We have always started with 30 and 3. Clamped the forks on the bike as a roller and gave it a push with a rider to test the mock-up. Trial and error with a few adjustments gave us a good result. The offsets on the triple trees can’t be changed, but rake angle usually worked.
 

Harquebus

Active Member
#16
This is great. Can anyone provide the link to last year's build?

...but the Harbor Freight tires we were using could be worn out in a day of riding. The better tires is going to add about $30 to the cost, but both will be good changes.
Heheh, the Harbor Freight dolly tire [and wheel] is well known for failing. Then again it was never intended for use on a powered vehicle.
 

msrfan

Well-Known Member
#19
Mass produced mini bikes with your own logo. Does it get any better? Do you have t-shirts for sale. A fund raiser with with one of the guys on a mini bike and your message would be great. I would buy a couple. Does your school have a class on small engine repair? Probably get a lot of engines donated. I love the education and character building. I hired on as a small engine mechanic at the city's landscape department when I had no formal education. It was just my hobby.

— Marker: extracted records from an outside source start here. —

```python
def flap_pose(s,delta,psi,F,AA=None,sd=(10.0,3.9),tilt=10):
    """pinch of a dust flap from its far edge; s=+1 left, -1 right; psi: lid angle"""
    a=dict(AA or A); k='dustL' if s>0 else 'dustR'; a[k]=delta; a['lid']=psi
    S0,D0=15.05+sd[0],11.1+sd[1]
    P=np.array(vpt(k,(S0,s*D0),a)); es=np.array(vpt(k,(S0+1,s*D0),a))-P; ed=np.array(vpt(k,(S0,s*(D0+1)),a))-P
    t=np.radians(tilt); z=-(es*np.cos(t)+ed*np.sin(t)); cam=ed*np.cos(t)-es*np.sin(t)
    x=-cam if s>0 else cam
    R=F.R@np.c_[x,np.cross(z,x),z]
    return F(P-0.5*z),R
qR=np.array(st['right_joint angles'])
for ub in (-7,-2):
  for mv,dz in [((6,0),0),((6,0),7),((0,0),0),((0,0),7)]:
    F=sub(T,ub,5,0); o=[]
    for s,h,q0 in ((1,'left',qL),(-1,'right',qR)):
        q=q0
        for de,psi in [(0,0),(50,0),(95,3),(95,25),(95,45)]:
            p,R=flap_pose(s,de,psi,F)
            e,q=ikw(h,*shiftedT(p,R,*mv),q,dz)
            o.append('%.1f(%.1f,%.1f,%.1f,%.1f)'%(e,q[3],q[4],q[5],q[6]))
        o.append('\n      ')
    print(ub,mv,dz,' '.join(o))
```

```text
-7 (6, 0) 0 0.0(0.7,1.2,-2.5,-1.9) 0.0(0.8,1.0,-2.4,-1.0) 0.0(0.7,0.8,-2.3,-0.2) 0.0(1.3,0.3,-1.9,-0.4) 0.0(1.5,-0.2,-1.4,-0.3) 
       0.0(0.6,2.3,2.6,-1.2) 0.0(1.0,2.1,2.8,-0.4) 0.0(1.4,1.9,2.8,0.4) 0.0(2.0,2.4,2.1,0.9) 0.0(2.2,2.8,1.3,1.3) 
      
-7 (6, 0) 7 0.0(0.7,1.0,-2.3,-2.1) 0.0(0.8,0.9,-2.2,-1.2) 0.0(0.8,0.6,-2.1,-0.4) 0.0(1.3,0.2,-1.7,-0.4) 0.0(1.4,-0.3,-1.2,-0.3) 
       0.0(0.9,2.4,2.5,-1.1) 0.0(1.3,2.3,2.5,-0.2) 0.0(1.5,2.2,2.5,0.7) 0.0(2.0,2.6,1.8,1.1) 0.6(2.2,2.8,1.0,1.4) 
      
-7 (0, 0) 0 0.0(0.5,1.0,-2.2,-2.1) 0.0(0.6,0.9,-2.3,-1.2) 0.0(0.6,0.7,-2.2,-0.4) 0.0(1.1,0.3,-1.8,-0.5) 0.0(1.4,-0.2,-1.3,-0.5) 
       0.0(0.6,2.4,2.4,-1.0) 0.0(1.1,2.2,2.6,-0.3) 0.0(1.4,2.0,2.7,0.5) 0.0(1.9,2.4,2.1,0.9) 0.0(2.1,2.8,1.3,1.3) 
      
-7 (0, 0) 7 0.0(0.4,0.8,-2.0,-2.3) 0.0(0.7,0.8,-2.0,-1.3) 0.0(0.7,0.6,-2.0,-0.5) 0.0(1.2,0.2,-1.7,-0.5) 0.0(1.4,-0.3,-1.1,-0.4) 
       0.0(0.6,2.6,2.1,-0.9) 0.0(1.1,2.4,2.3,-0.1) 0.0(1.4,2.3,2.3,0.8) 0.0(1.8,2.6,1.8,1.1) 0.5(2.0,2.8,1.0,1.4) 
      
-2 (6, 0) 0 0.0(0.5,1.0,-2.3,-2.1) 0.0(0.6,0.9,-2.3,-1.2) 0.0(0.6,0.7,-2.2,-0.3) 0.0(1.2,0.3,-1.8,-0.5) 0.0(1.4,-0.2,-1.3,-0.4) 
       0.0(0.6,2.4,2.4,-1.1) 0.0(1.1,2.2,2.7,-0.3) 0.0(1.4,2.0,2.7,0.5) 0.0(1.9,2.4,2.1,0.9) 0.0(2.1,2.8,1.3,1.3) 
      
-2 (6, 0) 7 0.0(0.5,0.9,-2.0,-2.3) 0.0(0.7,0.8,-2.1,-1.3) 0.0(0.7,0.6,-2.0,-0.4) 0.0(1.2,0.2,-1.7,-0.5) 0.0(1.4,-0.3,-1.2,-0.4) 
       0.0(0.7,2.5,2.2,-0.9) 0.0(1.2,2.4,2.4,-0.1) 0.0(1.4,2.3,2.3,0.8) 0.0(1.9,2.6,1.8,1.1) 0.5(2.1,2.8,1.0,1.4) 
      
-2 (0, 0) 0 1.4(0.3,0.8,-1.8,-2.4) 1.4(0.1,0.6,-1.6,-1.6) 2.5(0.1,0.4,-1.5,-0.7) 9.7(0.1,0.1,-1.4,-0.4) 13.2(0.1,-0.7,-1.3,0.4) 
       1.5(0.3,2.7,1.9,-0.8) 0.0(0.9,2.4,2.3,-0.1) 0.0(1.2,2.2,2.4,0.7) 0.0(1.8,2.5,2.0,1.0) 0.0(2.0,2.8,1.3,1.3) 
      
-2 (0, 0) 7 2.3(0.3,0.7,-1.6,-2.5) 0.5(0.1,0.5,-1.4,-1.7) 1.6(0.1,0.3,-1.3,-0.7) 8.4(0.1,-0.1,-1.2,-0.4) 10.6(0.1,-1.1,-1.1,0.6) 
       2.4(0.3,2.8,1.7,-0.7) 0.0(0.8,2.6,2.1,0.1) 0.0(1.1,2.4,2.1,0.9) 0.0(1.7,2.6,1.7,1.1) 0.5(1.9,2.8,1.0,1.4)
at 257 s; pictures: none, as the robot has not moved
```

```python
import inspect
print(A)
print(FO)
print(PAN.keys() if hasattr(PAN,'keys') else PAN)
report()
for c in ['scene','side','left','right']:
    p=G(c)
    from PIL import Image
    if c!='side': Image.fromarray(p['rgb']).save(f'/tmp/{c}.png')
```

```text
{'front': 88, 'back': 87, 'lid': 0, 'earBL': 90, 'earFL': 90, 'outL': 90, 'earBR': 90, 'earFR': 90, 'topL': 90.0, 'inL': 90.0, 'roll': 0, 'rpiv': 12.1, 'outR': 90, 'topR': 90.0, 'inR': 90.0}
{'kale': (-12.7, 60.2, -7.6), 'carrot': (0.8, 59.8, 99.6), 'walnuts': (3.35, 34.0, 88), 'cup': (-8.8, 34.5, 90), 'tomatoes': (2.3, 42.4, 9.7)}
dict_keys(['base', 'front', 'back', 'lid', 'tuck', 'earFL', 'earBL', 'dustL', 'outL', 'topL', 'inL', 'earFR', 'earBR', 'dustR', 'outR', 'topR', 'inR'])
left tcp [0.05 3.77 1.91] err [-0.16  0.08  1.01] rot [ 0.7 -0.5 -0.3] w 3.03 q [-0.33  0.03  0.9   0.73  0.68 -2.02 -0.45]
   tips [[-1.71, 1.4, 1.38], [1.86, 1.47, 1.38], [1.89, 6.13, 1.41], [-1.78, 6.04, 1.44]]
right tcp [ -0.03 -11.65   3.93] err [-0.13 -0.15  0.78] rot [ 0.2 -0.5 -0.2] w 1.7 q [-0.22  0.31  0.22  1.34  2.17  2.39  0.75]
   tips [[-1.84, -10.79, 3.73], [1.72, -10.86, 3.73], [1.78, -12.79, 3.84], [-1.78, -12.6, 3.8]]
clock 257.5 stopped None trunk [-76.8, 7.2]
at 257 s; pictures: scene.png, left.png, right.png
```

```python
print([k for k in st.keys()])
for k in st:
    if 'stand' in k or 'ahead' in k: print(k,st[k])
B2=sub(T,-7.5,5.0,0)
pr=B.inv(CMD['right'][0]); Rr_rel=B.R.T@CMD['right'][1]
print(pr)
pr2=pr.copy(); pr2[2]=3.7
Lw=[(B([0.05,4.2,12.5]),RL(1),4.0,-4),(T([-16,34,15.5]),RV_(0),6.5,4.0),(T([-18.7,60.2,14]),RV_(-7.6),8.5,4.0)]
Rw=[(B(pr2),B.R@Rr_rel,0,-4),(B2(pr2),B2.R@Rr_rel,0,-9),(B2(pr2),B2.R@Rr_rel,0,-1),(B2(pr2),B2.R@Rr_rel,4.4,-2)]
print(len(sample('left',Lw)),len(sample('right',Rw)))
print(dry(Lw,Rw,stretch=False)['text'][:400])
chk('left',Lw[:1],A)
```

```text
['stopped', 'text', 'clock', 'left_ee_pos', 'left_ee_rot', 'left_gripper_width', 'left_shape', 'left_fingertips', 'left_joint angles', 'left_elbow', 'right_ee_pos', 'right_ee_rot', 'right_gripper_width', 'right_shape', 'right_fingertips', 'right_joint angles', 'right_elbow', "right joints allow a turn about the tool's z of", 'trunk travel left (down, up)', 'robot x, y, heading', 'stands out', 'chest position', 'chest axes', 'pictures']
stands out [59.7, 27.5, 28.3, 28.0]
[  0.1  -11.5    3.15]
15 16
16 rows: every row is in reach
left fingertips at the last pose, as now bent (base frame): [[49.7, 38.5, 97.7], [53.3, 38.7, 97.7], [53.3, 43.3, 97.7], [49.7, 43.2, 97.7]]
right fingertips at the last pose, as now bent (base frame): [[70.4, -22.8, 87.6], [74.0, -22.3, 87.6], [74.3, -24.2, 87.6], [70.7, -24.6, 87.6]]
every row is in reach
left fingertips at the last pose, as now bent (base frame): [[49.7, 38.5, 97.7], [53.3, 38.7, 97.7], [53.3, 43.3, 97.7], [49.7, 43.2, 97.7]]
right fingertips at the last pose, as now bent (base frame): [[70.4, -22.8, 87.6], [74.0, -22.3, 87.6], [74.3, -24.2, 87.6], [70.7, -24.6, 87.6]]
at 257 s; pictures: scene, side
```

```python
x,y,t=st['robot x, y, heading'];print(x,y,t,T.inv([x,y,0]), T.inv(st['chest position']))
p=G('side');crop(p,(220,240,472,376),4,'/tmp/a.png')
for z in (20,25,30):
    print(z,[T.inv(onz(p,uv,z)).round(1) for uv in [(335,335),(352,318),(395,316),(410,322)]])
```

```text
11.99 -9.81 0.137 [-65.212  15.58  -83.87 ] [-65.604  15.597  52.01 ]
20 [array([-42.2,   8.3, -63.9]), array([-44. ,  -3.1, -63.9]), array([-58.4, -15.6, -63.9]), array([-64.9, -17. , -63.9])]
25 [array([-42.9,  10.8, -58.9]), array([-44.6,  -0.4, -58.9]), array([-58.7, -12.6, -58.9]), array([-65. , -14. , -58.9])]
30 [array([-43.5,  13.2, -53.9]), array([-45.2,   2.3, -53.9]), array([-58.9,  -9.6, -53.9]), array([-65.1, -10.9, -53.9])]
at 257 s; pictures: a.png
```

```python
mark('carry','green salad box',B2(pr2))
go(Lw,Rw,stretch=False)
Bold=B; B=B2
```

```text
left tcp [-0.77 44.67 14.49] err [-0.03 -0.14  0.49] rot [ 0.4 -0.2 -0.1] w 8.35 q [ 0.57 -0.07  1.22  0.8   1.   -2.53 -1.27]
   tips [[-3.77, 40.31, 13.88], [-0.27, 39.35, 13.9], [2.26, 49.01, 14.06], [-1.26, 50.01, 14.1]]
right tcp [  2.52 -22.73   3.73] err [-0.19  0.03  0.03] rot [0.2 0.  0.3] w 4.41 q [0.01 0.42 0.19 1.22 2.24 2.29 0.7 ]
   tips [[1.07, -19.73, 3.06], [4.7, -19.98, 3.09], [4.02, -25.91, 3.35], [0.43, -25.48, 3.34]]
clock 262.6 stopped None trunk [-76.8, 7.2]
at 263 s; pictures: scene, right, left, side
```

I worked at auto parts sales for 30 years before and we had a machine shop that I learned a lot from. The city contracted everything out in a few years and they eliminated my position and moved me to the vehicle maint. yard. A little more pay, a different title but did the same job for 12 more years because I still had over 500 machines with small engines to maintain. I had a nice hydraulic workbench, so no crawling around on the floor, and lots of local suppliers. When they wanted me to start working on cars and trucks hanging over fenders and sliding under vehicles, I retired. Now all their small engine repairs go to outside shops. I offered to train a replacement, but they passed. So now they have to wait for days and weeks for anything to be repaired and it usually comes back still needing something and always filthy. An employee can't bring a recoil starter in and watch me put a new rope in it while he waits 5 minutes. What I'm getting at is there's still a great need for small engine mechanics if the companies and municipalities would consider an in house position instead of going with the lowest bid outside shop. So guys like electrathon are providing a great service. Keep it up.
 
#20
Another great night over at the school shop. We finished bending the side tubing and started assembling the rectangles for the bike sides. Most of the kids stayed focused and on track and there were a few of the parents that helped keep things moving along.